2015年は「五郎丸」がブームとなった。2015年のワールドカップに出場した五郎丸歩選手は、FBとして日本を奇跡的な勝利へと導いた。
何より話題になったのは「五郎丸ポーズ」とよばれる五郎丸選手の独特なポーズだろう。ワールドカップ終了後にはメディアで数々と取り上げられ、ラグビーブームをもたらした。

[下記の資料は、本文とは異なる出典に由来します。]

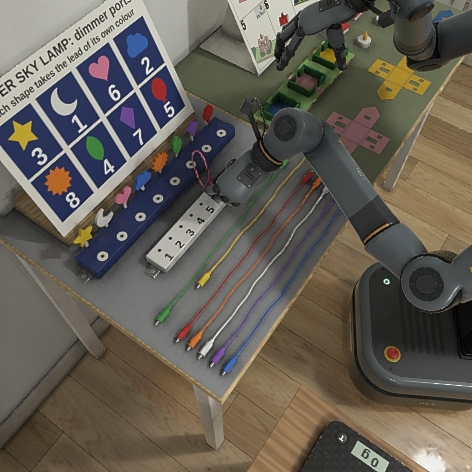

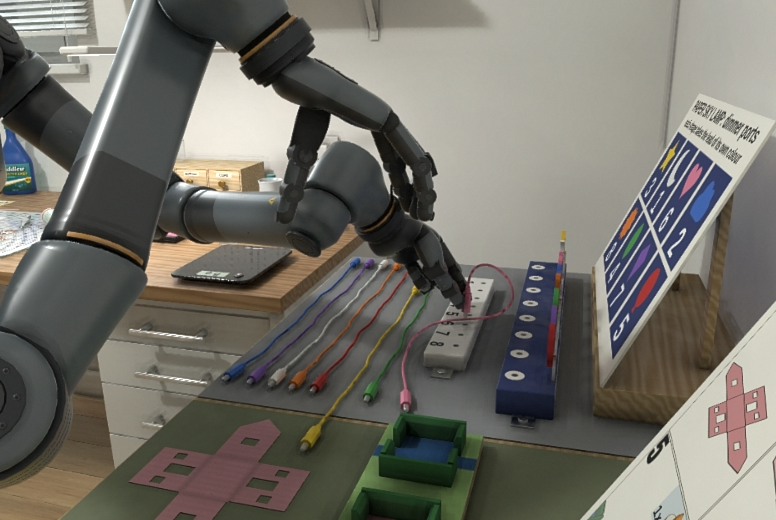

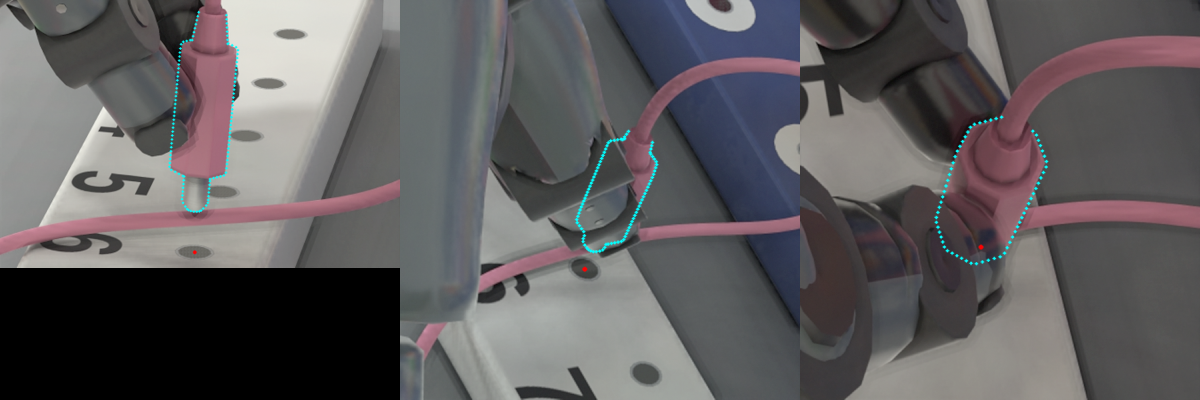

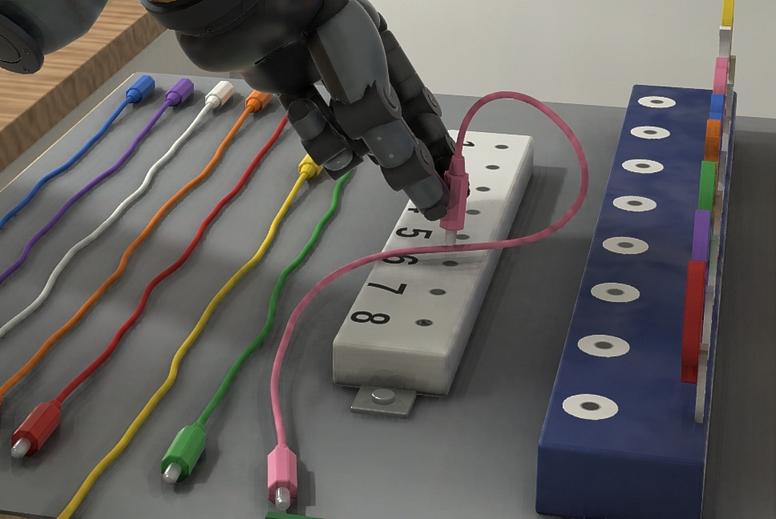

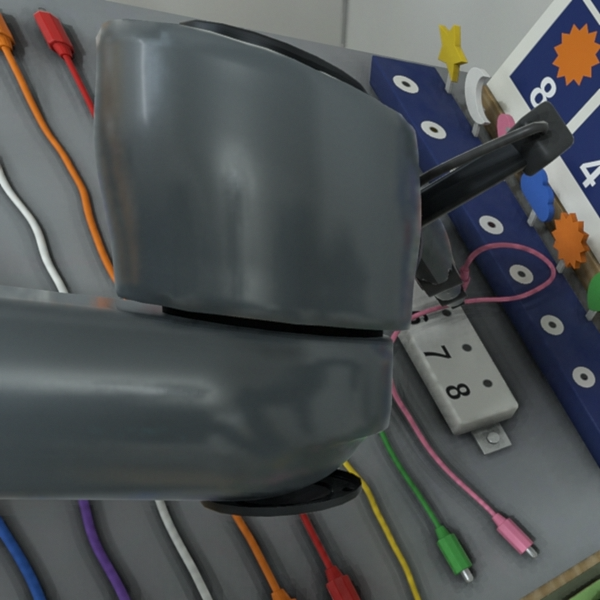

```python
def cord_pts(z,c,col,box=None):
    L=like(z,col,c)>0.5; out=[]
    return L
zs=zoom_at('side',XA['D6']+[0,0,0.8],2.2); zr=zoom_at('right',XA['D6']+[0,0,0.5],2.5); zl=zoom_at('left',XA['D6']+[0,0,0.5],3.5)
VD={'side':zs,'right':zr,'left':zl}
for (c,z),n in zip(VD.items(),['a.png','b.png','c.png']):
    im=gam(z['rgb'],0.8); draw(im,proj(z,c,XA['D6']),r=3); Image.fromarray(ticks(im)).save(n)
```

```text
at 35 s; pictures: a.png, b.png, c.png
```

五郎丸選手は1986年に福岡県で生まれ、3才からラグビーを始めた。小学4年生から6年生まではサッカーに専念し、中学生になってからは、サッカーとラグビーの両立を目指す。佐賀工時代にはラグビーに専念し「花園」を目指した。
「花園は人生でいちばん憧れ、価値のある場所だった」と語る五郎丸選手は、佐賀工で3年連続憧れの場所「花園」へ立つことができたのだ。

「全国を目指す選手ではなかったのに、全国を目指す高校に入ったので練習はきつかった」のだと言う五郎丸選手の基礎は、全てこの佐賀工時代に培われた。3年間ベスト8の成績で終わった「花園」だったが、良い思い出も悪い思い出も、全てが今の五郎丸選手へと繋がっている。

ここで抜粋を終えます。